Description - The Mysticism of Paul the Apostle by Albert Schweitzer
Immediately after the Gospels, the New Testament takes up the history of the early Christian Church, describing the works of the 12 disciples and introducing Paul, the man whose influence on the history of Christianity is beyond calculation. Teacher, preacher, conciliator, diplomat, theologian, rule giver, consoler and martyr, his life and writings became foundations for Christianity. He inspired a vast, serious and intelligent literature that seeks to recapture his meaning, his thinking and his purpose. In his letters to early Christian communities, Paul gave much practical advice about organization and orthodoxy. These treated the early Christian communities as something more than a group of people who believed in the same faith: they were people bound together by a common spirit unknown before. The significance of that common spirit occupied the greatest of Christian theologians from Athanasius and Augustine through Luther and Calvin. In this work, Schweitzer goes against Luther and the Protestant tradition to look at what Paul actually writes in the Epistles to the Romans and Galatians: an emphasis upon the personal experience of the believer with the divine.

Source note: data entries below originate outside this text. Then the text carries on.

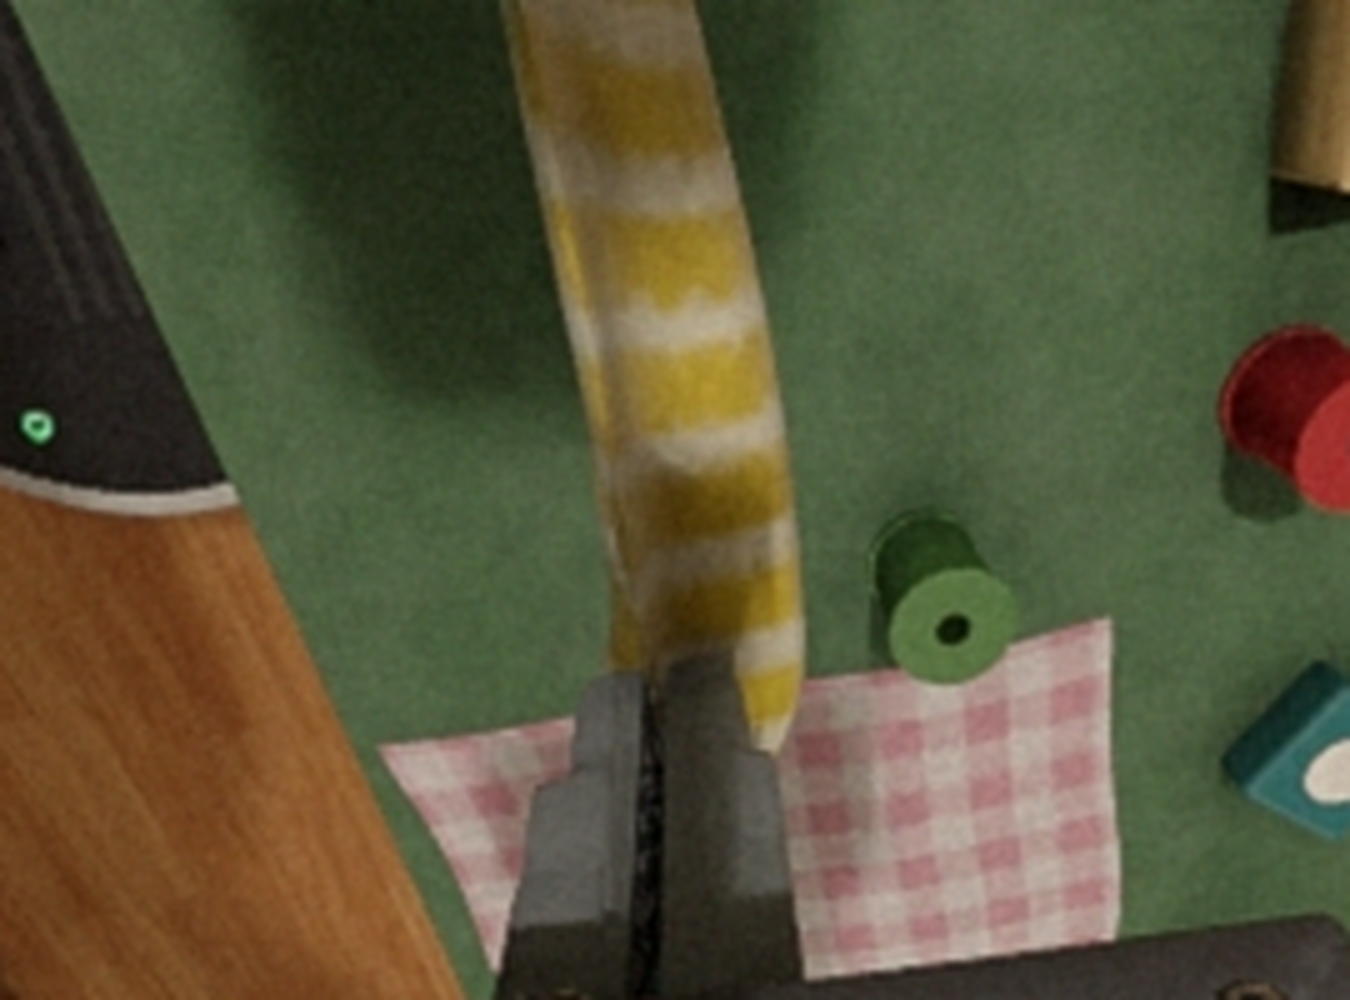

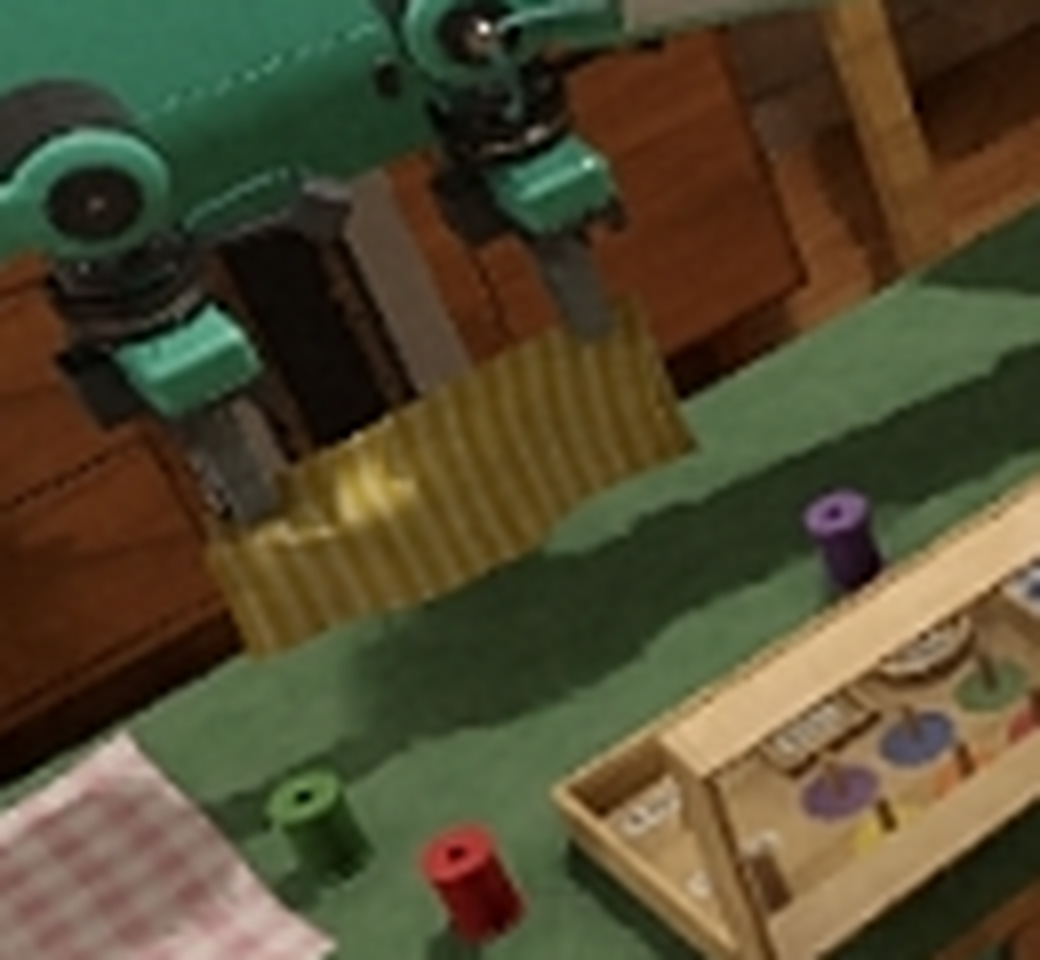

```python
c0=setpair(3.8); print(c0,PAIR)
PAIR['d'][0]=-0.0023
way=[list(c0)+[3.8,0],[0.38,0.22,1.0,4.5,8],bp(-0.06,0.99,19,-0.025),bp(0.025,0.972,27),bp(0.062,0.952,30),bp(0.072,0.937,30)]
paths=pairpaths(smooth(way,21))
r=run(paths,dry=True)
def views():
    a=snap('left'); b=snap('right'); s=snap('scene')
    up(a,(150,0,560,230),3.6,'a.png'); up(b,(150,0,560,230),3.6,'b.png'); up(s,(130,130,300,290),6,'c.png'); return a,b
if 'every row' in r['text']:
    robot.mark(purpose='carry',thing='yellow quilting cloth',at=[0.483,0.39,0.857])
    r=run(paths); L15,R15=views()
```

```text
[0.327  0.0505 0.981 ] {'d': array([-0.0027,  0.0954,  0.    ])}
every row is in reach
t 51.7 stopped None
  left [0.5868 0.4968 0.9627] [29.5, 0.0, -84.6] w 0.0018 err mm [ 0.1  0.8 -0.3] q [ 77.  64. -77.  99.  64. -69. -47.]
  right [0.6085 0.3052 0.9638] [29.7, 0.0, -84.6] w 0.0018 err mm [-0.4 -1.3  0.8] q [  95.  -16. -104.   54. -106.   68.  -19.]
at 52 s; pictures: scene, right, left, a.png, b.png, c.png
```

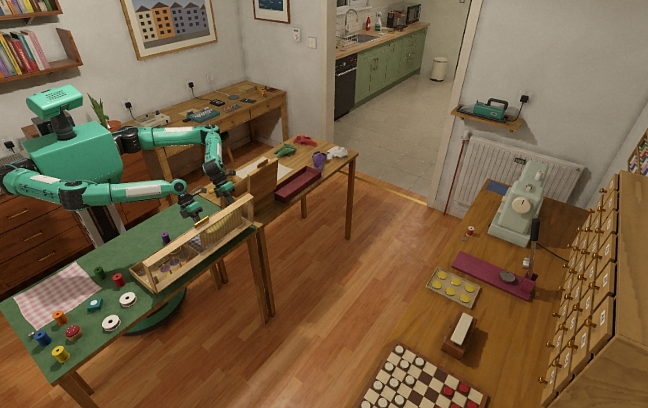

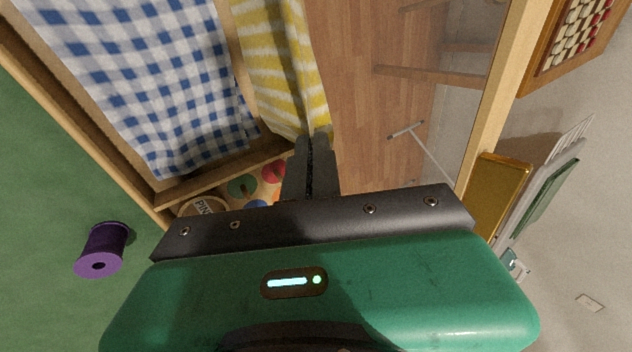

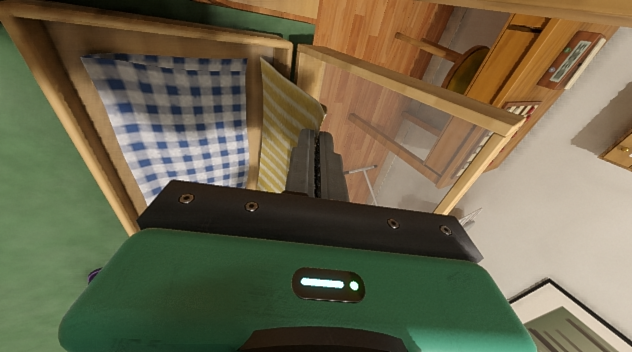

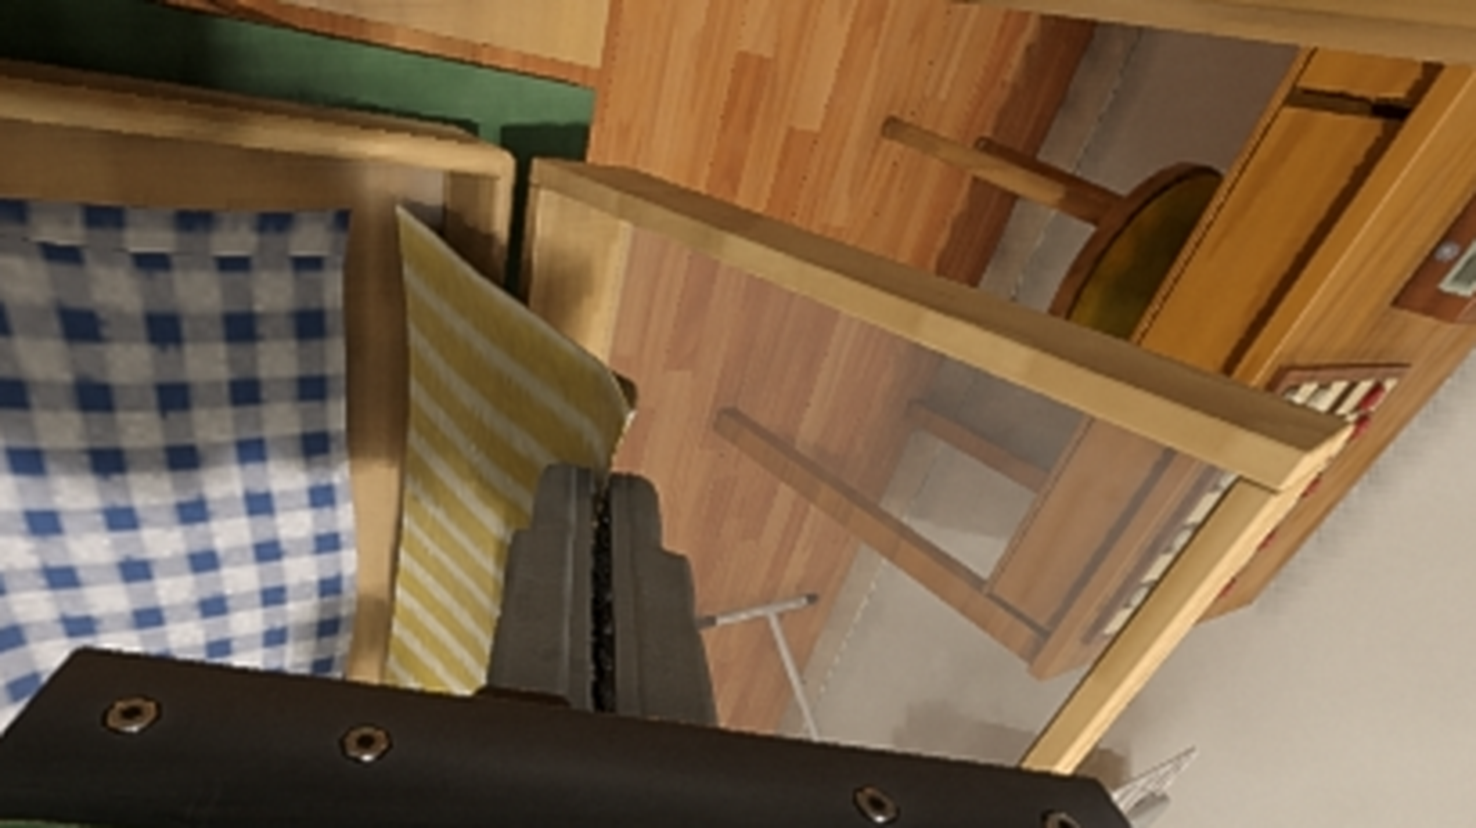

Paul's mysticism was not like the mysticism elsewhere described as a soul being at one with God. In the mysticism he felt and encouraged, there is no loss of self but an enriching of it; no erasure of time or place but a comprehension of how time and place fit within the eternal. Schweitzer writes that Paul's mysticism is especially profound, liberating and precise. He introduces readers to his own point of view at once, then describes how he came to it, its scholarly antecedents, what its implications are, what objections have been raised, and why all of this matters.